Angle-Aware Coverage with Camera Rotational Motion Control
Zhiyuan Lu, Muhammad Hanif, Takumi Shimizu, Takeshi Hatanaka
TL;DR
This work tackles high-quality 3D map reconstruction via UAVs by extending angle-aware coverage to jointly control drone motion and camera orientation. It introduces a 5D observation framework, a Gaussian performance function, and an objective decay constraint, solved with a QP-based controller that enforces a control-barrier-like condition on the rate of improvement. To meet real-time demands, the authors implement JAX with JIT compilation and GPU acceleration, validating the approach through ROS simulations and demonstrating improved coverage over prior angle-fixed methods. The findings highlight substantial practical impact for efficient multi-robot view planning in SfM pipelines, with future work focusing on hardware experiments and reconstruction accuracy assessments.
Abstract
This paper presents a novel control strategy for drone networks to improve the quality of 3D structures reconstructed from aerial images by drones. Unlike the existing coverage control strategies for this purpose, our proposed approach simultaneously controls both the camera orientation and drone translational motion, enabling more comprehensive perspectives and enhancing the map's overall quality.

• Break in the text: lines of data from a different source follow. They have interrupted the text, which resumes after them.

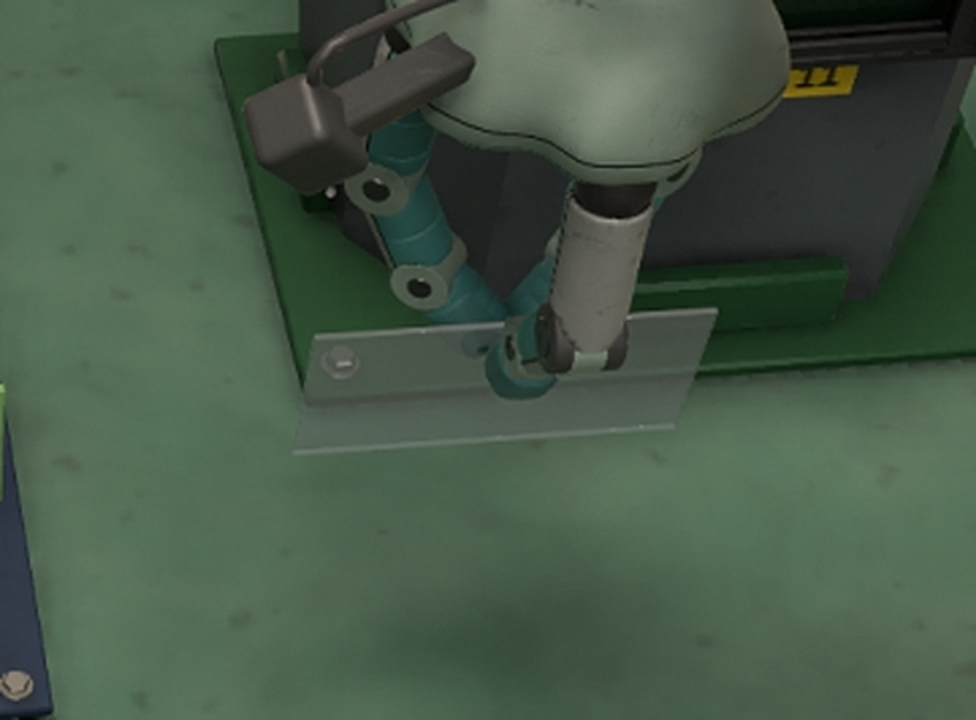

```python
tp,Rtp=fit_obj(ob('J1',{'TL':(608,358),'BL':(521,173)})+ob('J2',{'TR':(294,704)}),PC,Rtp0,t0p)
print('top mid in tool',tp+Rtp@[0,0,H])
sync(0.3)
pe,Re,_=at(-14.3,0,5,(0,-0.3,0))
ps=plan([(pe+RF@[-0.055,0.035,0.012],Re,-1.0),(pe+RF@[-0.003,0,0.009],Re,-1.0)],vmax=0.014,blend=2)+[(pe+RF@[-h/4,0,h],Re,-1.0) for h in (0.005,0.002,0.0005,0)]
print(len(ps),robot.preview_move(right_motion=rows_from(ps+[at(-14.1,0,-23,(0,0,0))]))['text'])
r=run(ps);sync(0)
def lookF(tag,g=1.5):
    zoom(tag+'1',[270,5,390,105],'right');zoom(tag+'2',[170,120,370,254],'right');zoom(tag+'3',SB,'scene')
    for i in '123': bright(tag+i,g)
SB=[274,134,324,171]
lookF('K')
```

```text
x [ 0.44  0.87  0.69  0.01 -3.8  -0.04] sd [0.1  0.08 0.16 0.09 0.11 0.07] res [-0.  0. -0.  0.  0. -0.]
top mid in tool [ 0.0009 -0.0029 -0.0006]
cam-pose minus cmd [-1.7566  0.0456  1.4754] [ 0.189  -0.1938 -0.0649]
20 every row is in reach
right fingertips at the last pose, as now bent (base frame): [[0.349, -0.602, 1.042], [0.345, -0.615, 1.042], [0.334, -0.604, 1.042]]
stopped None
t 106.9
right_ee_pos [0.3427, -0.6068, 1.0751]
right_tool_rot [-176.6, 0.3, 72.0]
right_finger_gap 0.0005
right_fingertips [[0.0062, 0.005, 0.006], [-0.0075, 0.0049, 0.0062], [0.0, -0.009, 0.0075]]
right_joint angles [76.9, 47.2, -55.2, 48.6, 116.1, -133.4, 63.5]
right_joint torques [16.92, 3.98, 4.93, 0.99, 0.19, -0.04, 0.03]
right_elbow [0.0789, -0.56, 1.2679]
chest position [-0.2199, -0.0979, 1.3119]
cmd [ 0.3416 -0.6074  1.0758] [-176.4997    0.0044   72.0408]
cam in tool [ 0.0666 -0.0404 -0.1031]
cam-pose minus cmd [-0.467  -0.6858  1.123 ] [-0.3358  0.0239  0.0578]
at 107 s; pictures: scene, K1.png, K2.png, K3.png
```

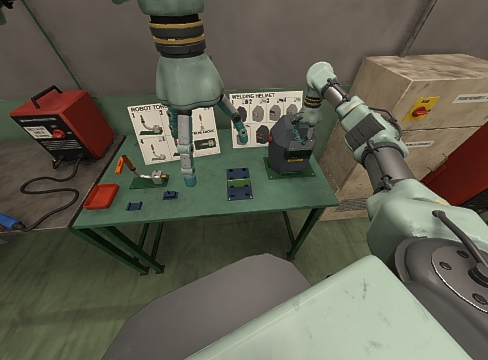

Subsequently, we present a novel problem formulation, including a new performance function to evaluate the drone positions and camera orientations. We then design a QP-based controller with a control barrier-like function for a constraint on the decay rate of the objective function. The present problem formulation poses a new challenge, requiring significantly greater computational efforts than the case involving only translational motion control. We approach this issue technologically, namely by introducing JAX, utilizing just-in-time (JIT) compilation and Graphical Processing Unit (GPU) acceleration. We finally conduct extensive verifications through simulation in ROS (Robot Operating System) and show the real-time feasibility of the controller and the superiority of the present controller to the conventional method.